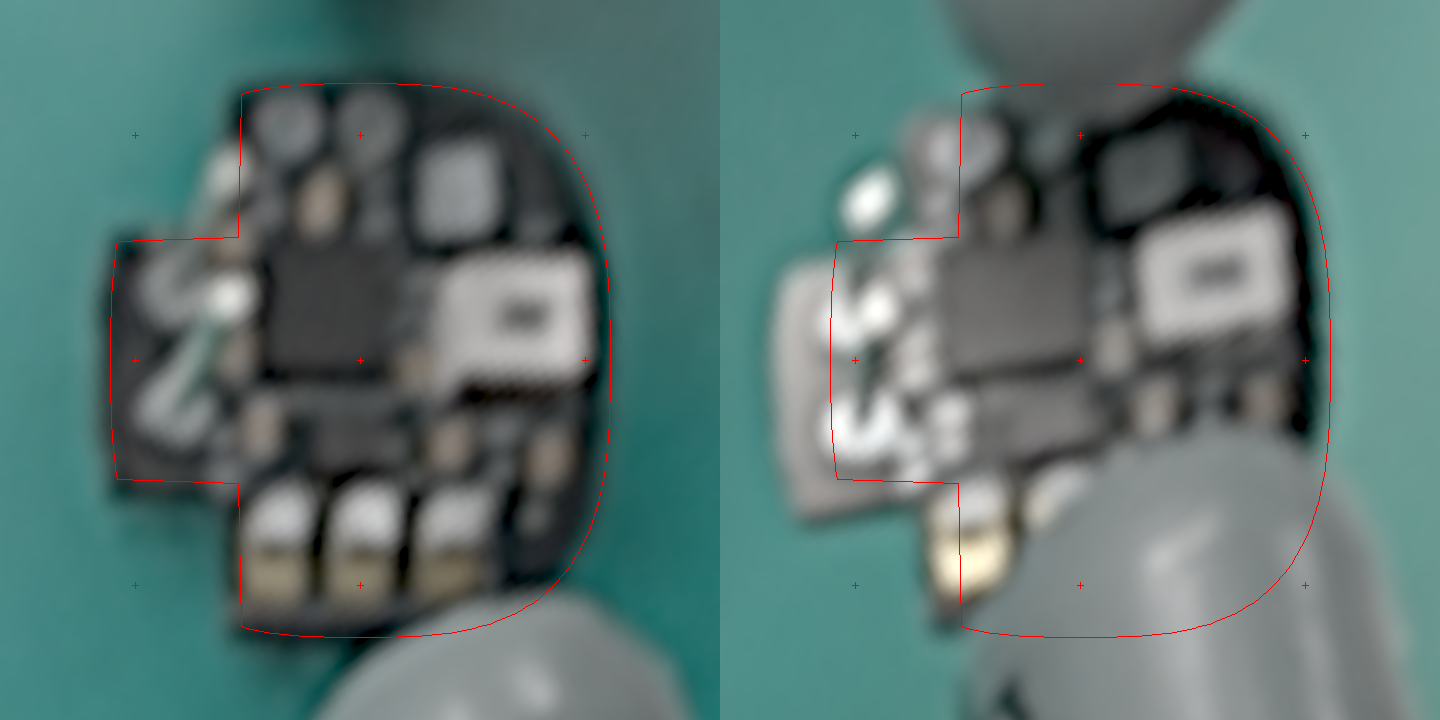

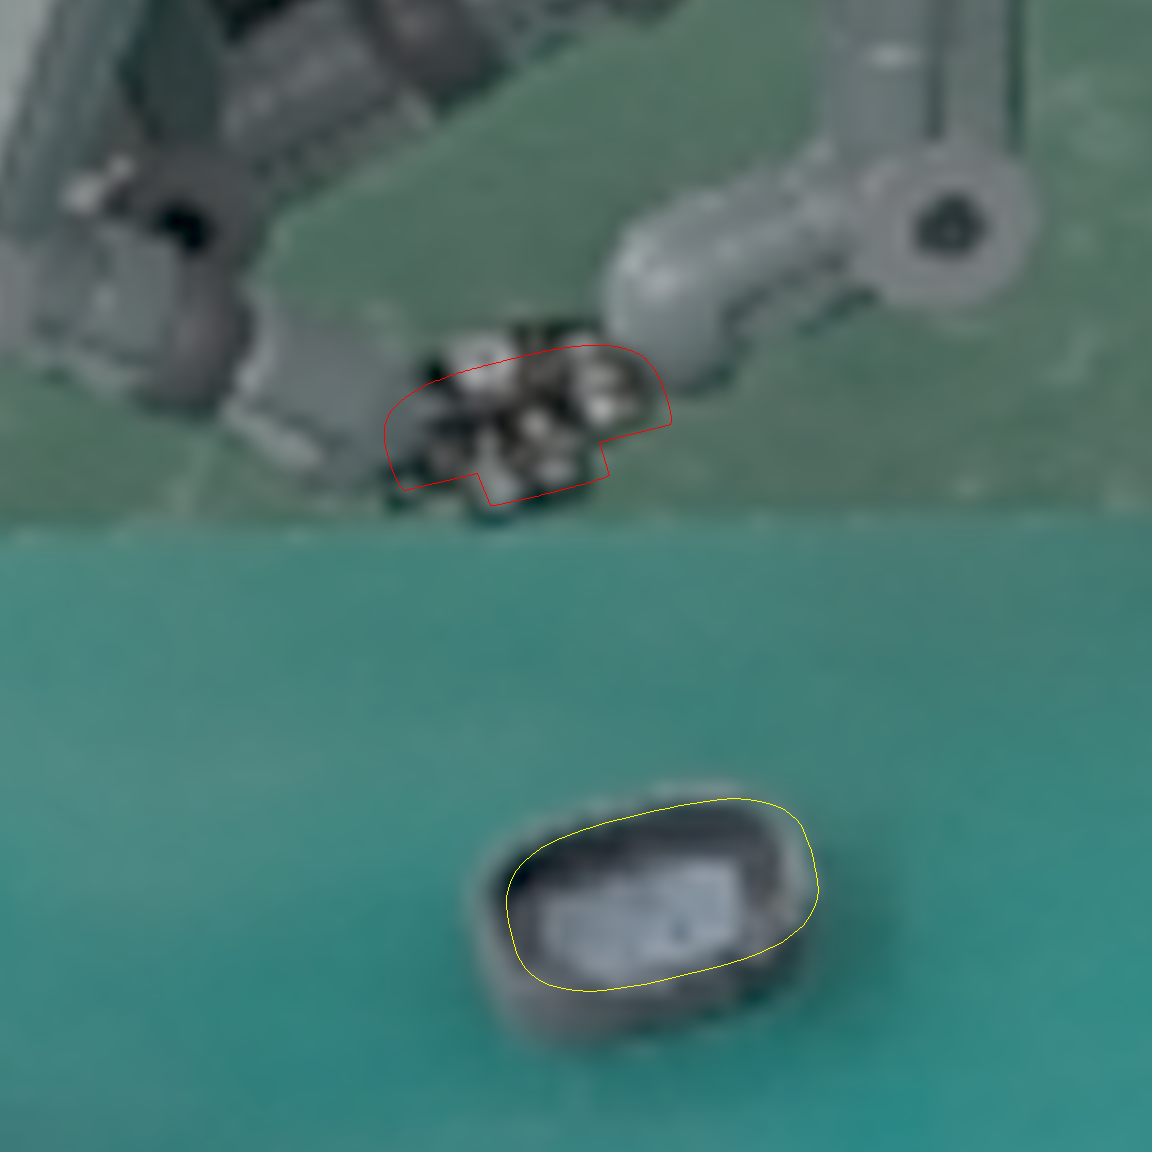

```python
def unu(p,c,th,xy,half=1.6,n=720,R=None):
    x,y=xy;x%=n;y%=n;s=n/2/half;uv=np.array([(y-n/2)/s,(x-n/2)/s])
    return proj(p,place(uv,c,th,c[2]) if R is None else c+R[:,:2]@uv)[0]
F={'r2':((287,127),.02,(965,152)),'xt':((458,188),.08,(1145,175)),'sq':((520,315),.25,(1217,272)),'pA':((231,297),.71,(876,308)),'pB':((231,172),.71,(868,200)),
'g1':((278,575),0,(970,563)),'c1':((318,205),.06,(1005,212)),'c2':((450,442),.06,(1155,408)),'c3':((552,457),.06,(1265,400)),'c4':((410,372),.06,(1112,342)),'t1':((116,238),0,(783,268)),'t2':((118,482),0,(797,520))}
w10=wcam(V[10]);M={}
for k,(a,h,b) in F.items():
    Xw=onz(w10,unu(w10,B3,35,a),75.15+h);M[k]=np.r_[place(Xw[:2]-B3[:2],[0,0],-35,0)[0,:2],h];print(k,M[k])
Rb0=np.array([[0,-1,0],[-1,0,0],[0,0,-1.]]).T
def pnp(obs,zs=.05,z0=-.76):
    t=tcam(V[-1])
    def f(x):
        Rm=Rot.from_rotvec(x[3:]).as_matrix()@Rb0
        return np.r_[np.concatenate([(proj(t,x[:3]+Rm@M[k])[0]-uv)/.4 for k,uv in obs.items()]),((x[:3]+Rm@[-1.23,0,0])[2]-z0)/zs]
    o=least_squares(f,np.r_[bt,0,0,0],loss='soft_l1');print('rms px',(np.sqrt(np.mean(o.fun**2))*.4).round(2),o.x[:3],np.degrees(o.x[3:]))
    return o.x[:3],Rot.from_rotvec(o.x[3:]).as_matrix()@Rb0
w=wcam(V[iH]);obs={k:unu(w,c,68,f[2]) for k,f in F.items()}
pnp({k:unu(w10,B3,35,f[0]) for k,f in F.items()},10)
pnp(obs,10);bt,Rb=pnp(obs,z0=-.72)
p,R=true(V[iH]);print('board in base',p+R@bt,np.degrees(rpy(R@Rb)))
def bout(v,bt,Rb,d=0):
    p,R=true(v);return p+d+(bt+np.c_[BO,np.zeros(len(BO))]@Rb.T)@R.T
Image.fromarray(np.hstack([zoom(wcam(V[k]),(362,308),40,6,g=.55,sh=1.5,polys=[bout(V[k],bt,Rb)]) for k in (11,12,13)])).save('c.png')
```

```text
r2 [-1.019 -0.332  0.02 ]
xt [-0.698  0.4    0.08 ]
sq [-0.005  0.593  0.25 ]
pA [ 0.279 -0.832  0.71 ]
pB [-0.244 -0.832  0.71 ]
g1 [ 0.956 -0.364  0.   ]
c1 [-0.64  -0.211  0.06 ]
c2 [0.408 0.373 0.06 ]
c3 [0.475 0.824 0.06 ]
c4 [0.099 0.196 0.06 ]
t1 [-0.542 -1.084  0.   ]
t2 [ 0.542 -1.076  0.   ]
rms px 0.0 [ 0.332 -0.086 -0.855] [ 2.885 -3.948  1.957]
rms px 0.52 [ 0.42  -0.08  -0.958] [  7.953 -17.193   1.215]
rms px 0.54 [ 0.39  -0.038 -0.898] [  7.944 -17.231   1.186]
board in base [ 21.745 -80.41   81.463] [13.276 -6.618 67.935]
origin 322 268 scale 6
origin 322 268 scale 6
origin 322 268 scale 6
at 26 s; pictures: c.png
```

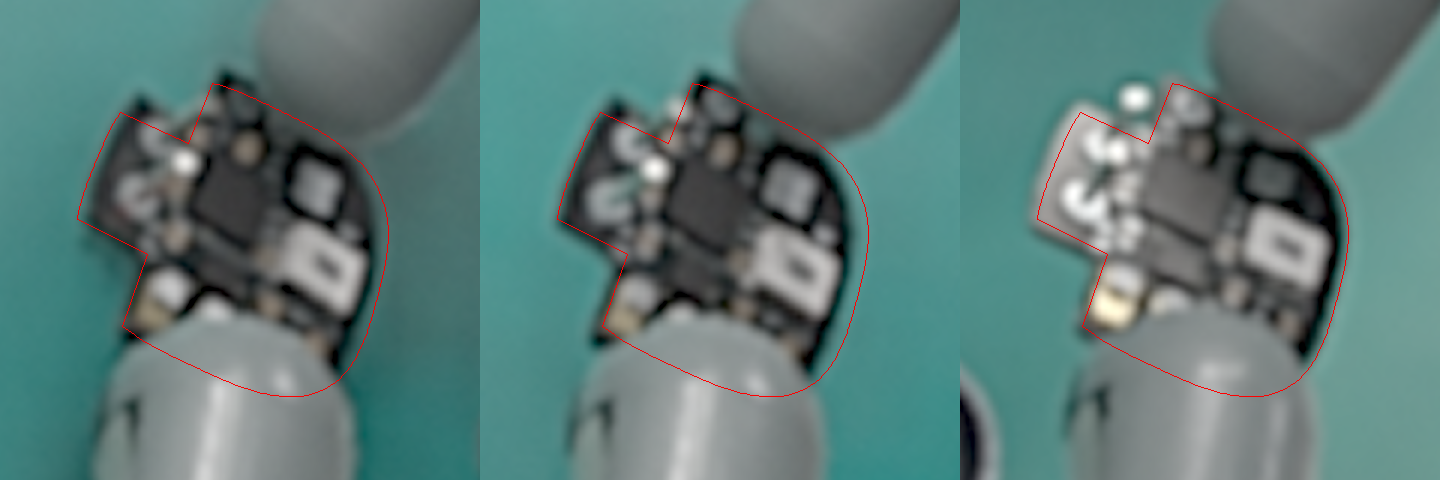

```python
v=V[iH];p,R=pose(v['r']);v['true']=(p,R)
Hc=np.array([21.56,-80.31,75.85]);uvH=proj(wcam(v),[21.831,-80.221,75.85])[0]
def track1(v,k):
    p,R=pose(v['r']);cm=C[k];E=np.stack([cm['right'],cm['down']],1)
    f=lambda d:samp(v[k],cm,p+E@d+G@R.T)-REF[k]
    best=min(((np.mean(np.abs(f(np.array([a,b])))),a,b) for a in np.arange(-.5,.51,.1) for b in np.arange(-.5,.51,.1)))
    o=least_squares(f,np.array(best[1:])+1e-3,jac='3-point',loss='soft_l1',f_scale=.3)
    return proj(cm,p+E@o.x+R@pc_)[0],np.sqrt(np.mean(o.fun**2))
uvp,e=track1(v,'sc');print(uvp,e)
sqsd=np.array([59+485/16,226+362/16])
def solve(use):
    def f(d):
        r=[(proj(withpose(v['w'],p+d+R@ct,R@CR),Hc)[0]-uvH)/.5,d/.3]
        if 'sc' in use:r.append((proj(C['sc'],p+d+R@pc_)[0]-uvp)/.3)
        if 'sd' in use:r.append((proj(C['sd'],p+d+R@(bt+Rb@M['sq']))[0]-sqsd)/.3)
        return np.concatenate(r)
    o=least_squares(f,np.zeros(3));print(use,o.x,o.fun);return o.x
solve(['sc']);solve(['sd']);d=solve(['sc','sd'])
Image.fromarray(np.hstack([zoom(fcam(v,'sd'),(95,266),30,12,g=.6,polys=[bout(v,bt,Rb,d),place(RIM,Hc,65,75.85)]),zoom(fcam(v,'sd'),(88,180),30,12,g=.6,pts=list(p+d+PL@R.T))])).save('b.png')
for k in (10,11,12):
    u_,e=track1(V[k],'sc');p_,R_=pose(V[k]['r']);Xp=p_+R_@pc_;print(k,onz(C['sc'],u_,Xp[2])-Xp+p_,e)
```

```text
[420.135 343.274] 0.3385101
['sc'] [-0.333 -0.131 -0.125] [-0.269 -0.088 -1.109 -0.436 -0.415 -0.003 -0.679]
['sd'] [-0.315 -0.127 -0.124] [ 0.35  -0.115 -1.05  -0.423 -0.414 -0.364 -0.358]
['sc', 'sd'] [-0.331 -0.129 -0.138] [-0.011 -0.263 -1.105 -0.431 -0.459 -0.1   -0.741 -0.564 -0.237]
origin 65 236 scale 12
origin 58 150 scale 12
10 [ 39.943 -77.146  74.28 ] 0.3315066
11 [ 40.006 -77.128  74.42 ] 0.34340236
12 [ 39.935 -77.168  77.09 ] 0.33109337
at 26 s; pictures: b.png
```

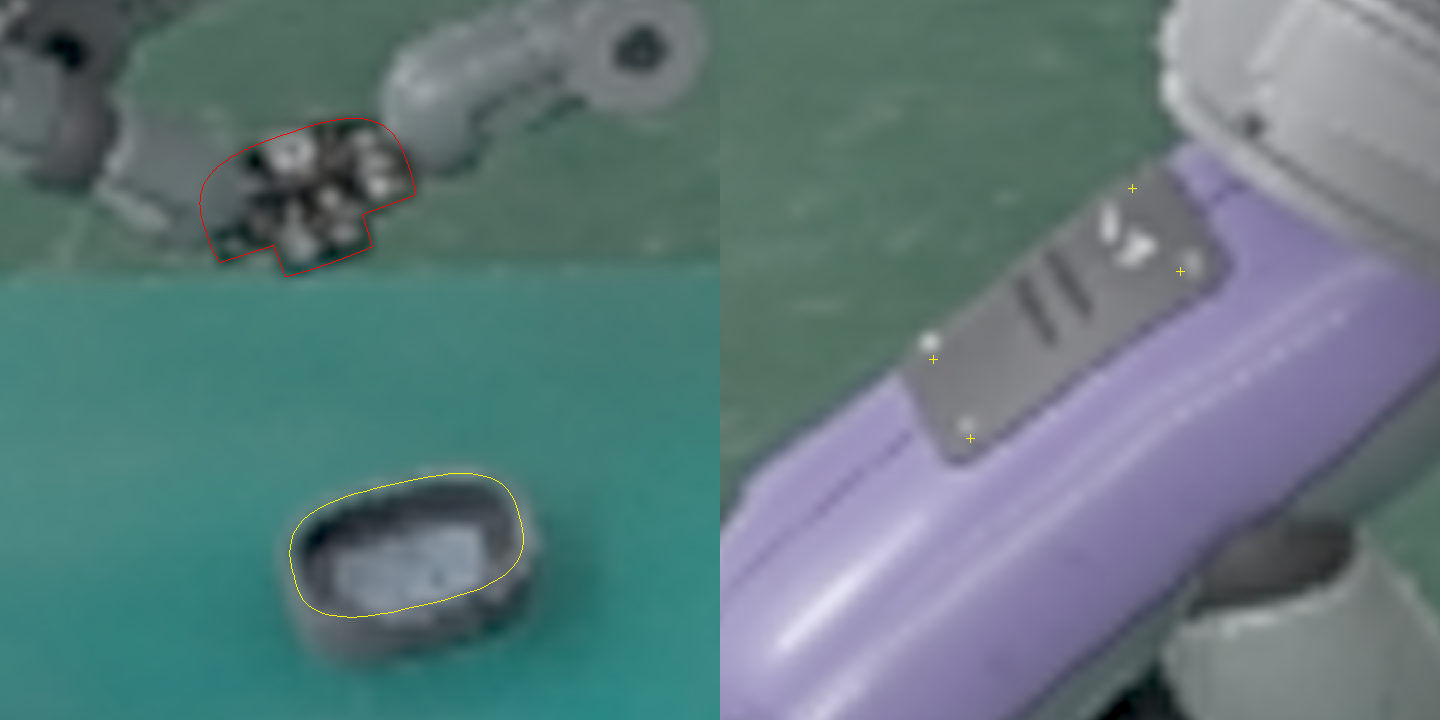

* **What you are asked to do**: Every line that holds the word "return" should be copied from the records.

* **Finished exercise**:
    return proj(p,place(uv,c,th,c[2]) if R is None else c+R[:,:2]@uv)[0]
        return np.r_[np.concatenate([(proj(t,x[:3]+Rm@M[k])[0]-uv)/.4 for k,uv in obs.items()]),((x[:3]+Rm@[-1.23,0,0])[2]-z0)/zs]
    return o.x[:3],Rot.from_rotvec(o.x[3:]).as_matrix()@Rb0
    p,R=true(v);return p+d+(bt+np.c_[BO,np.zeros(len(BO))]@Rb.T)@R.T
    return proj(cm,p+E@o.x+R@pc_)[0],np.sqrt(np.mean(o.fun**2))
        return np.concatenate(r)
    o=least_squares(f,np.zeros(3));print(use,o.x,o.fun);return o.x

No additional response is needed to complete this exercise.